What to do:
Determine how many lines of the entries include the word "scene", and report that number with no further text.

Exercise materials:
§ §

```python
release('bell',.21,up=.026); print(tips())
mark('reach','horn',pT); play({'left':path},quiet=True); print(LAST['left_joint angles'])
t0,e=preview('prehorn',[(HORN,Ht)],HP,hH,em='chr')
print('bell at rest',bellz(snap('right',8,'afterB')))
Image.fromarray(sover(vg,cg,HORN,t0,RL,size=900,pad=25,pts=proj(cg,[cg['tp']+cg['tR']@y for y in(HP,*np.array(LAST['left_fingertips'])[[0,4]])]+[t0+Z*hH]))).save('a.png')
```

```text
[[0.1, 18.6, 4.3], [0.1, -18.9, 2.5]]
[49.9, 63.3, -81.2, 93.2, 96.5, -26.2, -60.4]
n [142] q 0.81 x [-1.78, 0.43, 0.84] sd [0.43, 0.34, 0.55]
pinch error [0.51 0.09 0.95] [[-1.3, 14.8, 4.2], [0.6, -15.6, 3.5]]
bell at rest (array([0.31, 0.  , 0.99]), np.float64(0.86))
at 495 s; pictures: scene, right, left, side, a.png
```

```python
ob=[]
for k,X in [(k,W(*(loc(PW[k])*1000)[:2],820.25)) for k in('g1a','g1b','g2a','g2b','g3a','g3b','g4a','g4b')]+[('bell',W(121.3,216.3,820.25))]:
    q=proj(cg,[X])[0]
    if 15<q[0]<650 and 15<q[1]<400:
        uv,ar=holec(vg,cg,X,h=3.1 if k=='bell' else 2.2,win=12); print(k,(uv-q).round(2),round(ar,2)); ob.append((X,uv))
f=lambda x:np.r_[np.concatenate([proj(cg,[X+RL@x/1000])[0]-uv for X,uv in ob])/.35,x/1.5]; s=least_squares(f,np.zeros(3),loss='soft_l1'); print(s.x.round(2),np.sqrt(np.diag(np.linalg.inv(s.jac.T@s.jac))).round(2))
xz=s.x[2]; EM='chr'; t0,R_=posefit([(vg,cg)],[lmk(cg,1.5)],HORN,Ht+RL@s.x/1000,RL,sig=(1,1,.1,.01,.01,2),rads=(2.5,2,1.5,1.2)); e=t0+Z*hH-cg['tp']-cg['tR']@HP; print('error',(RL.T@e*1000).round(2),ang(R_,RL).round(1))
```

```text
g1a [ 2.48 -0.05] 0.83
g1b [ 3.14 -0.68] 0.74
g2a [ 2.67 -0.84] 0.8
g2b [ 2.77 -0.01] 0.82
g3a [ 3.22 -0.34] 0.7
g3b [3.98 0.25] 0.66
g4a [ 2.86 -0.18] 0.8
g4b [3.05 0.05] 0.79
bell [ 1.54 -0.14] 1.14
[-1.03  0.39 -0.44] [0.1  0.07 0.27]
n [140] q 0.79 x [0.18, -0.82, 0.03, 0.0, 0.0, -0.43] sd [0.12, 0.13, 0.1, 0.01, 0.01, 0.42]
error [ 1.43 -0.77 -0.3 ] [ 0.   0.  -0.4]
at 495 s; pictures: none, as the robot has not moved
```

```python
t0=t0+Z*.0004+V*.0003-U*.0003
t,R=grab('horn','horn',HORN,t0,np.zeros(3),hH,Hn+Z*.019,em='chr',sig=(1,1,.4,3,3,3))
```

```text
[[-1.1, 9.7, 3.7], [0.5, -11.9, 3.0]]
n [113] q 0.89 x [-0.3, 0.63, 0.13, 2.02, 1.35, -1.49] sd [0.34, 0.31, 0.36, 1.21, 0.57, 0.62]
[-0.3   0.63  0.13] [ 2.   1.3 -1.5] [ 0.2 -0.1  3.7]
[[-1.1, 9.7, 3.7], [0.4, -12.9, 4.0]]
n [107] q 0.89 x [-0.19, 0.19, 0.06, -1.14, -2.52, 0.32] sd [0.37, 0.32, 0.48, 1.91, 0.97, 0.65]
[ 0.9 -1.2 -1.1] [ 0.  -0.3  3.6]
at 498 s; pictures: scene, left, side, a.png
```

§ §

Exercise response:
2